Congratulations on your upcoming marriage!
Your bridal registry details are all done. Bridal party gifts are all selected and being engraved. The plans for your dream honeymoon have all been secured well in advance of the big day and you have even made plans for the bad weather possibilities that may happen on your special day.
Is there anything you might have forgotten to take the time to sit down and talk over - more than once - with your soon to be spouse?
How about working the financial facts of your soon to launch lifetime together.
"Financially speaking, getting married can have both financial benefits and pitfalls," offered local Certified Financial Planner Russell Dunkin, a financial advisor with the new firm of Fort Henry Capital at 48 - 14th Street in Wheeling.

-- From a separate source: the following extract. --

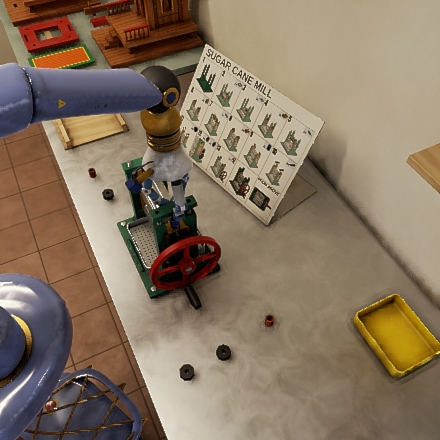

"On one hand, by combining incomes and residences you'll improve your budget over both paying a mortgage and utilities. On the other hand, if one spouse brings debt or poor credit to the marriage, that can eventually impact the other spouse if debts become an issue for the new couple," offered Dunkin.
Everyone's financials are unique to them, but by the nature of today's financial options there are some things than can be anticipated as largely standardized items likely to need some direct attention from you both - and soon. If you haven't accomplished this task yet, everyone from your religious counselor to your financial advisor will suggest you both make the time for these very important discussions, and will likely underscore the importance of having these matters discussed at the start of your marriage.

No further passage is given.